The aim of this trial was to identify risk factors for persistent low-back pain (LBP) of new onset following nonobstetric surgery performed with lumbar epidural anesthesia.

Methods

Four-hundred eighty-three patients with no history of LBP were screened for backache 2 days, 10 days, and 13 weeks after nonobstetric surgeries were performed with lumbar epidural anesthesia. Demographic data, details of epidural techniques, and operative data were compared in patients who developed back pain that persisted for 13 weeks with those patients who did not.
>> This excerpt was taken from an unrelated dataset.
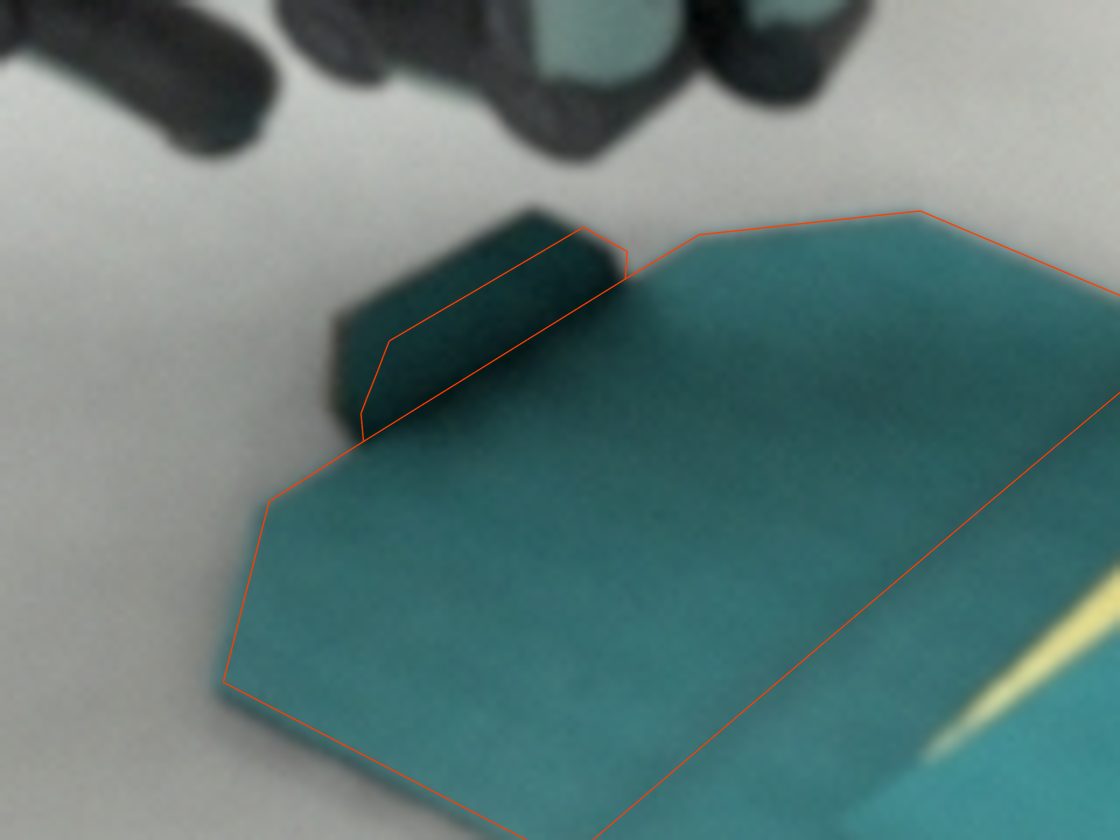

Multivariate logistic regression analysis was performed to identify predictors of persistent LBP.

Results

Ten patients (2.1%) consistently experienced clinically significant LBP at 2 days, 10 days, and 13 weeks after surgery; they were labeled as having persistent LBP. Multivariate analysis showed that higher body mass index (P < 0.001), multiple attempts at epidural placement (P = 0.026), surgery in the lithotomy position (P = 0.013), and duration of surgery exceeding 2½ hrs (P = 0.025) were independent risk factors for persistent LBP. As much as 51% of variation in the outcome measure could be explained by the model (R2 = 0.51), which had an overall accuracy of 98.1%.

Conclusions

Persistent LBP after nonobstetric surgery performed with lumbar epidural anesthesia is rather rare. Independent risk factors for this untoward outcome are higher body mass index, multiple trials at epidural placement, surgery in the lithotomy position, and operative time exceeding 2½ hrs. These results need to be validated by prospective trials using larger cohorts.